Not every knowledge-seeker has the means to access spaces of knowledge, especially students from the Global South, who must cross many borders: academic, political, national, cultural, linguistic, religious, gender, class, racial, financial, and intellectual, to be validated and accepted. Additionally, there is a substantial difference between enrolling in a program and completing it. Finishing a doctoral program has its own challenges. We often forget that life happens during the long years of a doctoral degree.
My dissertation does not center Egypt as a “Middle Eastern” or “Arab” geography. Transcending area studies, my project argues for Egypt’s discursive and material location in the African continent and in the African diaspora. Methodologically, my project centers Black epistemologies and builds a cross disciplinary bridge between African and African Diaspora Studies, and Middle Eastern and North African Studies, while investigating how religion informs ideological and practical perspectives of Black and non-Black Africans in the Diaspora. With this methodological and interdisciplinary suturing and bridging, this project complicates our understanding of modern Egypt and the African Diaspora, the Middle East, North Africa, and the Arab world, as distorted and divided geographies.

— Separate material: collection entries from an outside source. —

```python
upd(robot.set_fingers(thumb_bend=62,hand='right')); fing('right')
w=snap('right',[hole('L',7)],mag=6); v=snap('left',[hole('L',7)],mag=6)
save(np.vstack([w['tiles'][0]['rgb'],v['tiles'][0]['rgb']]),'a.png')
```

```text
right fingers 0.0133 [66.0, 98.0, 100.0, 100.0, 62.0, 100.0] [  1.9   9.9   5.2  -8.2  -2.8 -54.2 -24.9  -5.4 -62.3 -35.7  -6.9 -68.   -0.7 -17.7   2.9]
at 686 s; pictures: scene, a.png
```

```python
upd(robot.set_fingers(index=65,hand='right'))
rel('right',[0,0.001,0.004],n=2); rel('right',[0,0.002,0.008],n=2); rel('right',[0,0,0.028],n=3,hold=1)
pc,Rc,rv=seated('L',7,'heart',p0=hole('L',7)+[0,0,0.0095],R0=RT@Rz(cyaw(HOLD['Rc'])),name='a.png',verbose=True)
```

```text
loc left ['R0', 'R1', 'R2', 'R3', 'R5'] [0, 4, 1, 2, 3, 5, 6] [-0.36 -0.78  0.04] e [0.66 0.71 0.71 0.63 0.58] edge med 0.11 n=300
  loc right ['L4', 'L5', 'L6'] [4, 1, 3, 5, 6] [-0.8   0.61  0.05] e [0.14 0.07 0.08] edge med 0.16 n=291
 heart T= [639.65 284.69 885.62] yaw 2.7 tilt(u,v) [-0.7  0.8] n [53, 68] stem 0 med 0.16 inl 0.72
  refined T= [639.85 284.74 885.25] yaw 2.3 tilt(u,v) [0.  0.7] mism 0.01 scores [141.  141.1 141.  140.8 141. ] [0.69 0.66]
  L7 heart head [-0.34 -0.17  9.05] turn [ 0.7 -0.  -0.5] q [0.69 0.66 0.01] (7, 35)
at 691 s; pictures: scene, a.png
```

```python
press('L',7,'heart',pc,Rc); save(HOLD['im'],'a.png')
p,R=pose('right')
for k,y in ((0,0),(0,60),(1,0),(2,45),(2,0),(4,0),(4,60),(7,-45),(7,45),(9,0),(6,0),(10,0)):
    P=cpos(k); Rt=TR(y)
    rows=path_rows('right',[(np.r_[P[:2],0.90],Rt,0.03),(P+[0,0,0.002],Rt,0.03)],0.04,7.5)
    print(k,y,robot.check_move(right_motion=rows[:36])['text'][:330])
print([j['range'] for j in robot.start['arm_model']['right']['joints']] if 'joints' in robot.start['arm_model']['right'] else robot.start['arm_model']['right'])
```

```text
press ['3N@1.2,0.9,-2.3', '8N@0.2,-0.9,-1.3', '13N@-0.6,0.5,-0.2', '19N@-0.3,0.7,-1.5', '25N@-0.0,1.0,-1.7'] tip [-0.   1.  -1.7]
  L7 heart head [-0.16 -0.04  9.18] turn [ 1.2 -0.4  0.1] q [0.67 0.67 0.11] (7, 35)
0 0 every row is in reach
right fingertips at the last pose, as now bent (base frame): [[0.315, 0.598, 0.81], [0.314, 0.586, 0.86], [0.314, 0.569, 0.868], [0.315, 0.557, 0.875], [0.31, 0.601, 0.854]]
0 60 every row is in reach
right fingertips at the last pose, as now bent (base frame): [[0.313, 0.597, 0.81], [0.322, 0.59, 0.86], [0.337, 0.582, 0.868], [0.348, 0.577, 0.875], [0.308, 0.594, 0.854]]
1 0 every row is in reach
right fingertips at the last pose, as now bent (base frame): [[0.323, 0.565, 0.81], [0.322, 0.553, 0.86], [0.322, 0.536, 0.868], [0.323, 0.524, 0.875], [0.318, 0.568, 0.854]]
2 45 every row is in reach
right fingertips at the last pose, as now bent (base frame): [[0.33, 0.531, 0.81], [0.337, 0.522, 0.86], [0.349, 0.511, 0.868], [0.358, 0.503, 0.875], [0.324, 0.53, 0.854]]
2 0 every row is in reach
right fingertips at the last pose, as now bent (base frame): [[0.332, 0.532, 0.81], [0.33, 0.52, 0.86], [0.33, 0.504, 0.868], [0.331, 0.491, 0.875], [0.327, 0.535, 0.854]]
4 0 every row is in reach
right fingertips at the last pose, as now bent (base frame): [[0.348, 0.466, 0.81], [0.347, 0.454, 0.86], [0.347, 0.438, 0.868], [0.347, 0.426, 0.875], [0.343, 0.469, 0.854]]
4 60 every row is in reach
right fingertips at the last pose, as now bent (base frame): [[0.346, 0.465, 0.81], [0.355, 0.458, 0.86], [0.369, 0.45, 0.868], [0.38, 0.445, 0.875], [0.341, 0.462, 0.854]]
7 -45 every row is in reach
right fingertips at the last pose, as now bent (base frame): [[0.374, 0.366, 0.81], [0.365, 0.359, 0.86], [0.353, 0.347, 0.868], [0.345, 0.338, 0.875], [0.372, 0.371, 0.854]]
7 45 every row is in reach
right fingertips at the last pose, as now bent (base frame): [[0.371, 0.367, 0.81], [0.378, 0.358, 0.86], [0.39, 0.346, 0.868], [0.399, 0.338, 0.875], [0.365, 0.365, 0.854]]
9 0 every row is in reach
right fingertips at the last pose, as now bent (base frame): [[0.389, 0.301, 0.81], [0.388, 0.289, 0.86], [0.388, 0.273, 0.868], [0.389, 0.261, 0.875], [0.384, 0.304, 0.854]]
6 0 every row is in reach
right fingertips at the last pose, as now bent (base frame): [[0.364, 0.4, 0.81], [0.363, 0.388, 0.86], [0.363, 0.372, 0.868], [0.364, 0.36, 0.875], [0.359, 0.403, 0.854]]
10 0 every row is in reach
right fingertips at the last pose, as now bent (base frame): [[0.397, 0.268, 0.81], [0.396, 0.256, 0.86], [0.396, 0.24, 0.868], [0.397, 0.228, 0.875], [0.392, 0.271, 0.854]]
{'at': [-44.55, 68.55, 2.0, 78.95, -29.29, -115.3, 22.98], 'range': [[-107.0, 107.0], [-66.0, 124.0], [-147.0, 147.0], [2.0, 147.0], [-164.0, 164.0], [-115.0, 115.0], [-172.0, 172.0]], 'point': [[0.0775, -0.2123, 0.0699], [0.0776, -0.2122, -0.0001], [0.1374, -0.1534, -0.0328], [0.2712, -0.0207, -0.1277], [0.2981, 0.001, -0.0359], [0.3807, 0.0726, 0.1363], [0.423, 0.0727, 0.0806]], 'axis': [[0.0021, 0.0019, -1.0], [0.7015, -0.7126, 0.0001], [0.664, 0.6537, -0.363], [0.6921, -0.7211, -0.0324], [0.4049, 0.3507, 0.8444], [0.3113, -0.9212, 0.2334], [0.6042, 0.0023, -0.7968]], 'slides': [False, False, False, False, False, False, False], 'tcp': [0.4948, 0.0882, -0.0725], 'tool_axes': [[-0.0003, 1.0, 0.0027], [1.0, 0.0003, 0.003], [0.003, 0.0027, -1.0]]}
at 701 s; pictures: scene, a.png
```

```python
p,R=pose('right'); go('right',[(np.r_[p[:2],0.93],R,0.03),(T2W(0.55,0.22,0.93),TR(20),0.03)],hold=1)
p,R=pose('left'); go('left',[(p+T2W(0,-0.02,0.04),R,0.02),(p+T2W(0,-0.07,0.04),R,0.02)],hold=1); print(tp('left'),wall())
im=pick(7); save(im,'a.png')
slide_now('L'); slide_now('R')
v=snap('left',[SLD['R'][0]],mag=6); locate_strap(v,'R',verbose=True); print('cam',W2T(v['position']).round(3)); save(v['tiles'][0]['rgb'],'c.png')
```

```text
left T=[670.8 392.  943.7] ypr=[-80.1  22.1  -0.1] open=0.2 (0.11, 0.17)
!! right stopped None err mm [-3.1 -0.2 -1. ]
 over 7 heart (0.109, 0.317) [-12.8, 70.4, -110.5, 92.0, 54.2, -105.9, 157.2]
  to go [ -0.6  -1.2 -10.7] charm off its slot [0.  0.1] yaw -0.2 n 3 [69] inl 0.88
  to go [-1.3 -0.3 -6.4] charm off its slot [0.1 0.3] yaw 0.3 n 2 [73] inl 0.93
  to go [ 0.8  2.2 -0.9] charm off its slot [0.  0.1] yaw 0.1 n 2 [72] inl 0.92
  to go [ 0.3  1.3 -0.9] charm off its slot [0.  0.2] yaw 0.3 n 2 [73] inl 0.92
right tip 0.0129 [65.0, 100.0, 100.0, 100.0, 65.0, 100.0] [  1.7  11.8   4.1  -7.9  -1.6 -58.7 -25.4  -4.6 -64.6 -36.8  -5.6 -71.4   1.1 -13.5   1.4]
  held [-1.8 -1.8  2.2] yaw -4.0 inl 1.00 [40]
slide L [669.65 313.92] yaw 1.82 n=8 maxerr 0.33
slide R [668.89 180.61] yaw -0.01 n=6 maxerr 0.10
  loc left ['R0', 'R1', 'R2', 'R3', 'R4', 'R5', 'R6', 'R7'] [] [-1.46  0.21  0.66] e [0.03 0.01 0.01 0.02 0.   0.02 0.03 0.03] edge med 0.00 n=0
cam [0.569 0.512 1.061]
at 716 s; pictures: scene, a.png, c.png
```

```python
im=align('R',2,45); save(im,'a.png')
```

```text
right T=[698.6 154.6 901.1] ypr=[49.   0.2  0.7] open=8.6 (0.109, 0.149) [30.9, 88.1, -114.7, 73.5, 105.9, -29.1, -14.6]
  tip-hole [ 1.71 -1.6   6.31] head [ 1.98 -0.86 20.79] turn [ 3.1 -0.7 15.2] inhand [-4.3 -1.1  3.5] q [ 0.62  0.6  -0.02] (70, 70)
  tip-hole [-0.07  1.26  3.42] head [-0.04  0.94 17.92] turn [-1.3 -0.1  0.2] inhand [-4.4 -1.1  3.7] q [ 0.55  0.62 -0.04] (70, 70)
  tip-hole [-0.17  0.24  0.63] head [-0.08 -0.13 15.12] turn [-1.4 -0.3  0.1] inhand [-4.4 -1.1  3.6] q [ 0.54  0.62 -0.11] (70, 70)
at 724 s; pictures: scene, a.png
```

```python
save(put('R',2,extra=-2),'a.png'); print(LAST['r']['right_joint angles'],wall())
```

I hope this work connects with and bridges the communities respective to the fields and area studies with which I engage. I hope it sparks conversations among Egyptians, Africans on the continent and across the African diaspora, as well as Arabs, beyond academia, on constructive ways to resolving the longstanding tensions between African Arabs and non-Arab Africans.
GTU: As the GTU celebrates its 60th anniversary, we are inviting GTU community members to begin imagining what a brighter future 60 years from now might look like. What does that future look like to you?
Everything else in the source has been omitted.